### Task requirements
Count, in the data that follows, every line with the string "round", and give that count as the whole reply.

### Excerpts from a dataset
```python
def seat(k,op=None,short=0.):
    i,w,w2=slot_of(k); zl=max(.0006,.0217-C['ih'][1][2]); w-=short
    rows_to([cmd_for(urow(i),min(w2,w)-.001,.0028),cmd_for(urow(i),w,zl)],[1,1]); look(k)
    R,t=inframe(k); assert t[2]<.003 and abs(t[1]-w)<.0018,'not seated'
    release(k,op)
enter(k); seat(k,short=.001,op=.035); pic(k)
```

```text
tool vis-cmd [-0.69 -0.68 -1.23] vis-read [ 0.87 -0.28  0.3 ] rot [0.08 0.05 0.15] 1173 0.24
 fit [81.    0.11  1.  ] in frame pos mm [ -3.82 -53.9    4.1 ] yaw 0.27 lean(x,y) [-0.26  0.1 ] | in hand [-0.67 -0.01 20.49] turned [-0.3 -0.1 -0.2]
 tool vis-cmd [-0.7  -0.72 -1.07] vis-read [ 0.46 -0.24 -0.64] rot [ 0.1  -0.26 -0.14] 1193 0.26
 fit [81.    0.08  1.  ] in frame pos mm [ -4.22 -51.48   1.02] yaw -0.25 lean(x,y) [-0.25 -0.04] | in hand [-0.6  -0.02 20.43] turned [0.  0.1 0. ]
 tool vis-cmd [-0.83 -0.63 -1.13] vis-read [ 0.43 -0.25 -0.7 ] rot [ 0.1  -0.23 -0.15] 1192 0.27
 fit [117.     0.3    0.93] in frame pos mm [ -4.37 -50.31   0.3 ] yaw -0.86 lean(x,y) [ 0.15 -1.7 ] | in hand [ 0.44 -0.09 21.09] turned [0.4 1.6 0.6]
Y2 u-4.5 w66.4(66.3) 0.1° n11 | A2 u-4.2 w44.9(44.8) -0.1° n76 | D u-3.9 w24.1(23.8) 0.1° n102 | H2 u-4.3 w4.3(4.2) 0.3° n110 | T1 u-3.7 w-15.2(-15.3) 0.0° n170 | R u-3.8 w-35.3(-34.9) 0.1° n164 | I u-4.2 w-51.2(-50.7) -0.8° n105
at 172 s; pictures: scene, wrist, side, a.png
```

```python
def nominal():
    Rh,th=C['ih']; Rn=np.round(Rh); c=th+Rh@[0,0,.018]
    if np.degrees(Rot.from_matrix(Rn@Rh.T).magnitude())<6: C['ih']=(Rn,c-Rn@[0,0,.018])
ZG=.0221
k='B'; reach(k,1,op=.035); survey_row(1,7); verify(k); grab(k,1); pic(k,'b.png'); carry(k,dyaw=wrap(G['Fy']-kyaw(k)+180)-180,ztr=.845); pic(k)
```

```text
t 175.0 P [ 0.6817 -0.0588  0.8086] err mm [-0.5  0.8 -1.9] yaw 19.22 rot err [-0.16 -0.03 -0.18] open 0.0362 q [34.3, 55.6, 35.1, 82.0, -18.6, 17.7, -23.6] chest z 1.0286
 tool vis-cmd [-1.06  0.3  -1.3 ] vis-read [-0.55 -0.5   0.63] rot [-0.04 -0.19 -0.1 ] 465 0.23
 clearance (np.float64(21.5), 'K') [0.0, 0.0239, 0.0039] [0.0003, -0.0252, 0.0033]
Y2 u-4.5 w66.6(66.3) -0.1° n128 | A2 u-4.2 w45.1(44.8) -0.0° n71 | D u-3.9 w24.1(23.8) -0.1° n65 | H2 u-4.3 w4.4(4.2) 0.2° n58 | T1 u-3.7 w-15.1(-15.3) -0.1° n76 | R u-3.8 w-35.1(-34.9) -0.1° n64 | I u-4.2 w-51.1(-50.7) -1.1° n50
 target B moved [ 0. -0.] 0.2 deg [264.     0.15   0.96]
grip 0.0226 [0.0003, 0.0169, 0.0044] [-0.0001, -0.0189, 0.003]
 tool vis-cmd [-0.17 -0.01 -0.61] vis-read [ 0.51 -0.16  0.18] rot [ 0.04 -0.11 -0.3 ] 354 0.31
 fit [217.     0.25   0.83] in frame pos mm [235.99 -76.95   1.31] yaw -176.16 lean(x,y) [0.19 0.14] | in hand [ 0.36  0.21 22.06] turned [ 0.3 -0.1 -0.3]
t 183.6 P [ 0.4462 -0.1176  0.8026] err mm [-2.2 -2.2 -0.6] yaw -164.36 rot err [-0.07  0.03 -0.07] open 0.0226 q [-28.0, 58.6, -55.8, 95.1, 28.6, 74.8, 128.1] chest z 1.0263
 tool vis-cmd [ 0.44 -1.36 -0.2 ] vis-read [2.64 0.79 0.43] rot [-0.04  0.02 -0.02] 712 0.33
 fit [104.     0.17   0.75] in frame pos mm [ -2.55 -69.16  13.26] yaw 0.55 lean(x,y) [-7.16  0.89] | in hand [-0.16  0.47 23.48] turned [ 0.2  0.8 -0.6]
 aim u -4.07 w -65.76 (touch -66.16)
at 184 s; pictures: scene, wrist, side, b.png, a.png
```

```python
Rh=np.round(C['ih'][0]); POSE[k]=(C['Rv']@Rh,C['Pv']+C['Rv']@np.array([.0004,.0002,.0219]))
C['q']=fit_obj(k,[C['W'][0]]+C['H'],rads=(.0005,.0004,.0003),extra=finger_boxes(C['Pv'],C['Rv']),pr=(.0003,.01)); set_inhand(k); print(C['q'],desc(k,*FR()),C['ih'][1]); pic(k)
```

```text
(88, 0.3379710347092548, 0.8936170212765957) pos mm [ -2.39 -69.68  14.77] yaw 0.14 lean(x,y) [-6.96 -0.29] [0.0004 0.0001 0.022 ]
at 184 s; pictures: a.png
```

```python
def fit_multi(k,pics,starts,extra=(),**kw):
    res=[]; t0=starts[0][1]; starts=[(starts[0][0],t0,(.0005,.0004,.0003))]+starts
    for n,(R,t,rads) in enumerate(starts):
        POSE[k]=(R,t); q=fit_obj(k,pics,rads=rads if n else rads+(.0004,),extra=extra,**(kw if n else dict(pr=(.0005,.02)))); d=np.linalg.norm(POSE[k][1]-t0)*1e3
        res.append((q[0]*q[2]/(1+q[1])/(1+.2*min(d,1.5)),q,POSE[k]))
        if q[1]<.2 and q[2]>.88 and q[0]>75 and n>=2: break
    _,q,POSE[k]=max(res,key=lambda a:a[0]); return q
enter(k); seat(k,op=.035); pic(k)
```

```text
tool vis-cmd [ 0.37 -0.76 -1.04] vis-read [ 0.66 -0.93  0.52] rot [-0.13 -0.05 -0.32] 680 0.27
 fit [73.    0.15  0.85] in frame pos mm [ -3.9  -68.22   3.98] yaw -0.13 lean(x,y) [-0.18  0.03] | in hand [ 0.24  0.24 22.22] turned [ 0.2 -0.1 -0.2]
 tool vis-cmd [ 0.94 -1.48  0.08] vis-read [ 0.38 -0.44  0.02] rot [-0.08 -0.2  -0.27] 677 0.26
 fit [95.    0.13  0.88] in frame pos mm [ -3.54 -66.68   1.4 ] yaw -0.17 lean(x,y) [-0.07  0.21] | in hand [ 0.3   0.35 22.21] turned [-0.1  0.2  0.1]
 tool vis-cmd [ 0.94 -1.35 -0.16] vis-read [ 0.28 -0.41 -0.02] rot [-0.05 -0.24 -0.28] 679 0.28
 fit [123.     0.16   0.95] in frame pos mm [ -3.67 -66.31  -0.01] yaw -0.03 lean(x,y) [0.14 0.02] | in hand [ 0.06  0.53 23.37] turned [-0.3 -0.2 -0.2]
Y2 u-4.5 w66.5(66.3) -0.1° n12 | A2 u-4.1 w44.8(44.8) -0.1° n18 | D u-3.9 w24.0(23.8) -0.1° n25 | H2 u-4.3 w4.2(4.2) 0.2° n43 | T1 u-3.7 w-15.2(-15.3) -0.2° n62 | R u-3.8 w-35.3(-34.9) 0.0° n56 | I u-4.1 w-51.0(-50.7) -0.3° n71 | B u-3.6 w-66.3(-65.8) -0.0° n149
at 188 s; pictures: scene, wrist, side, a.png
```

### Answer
2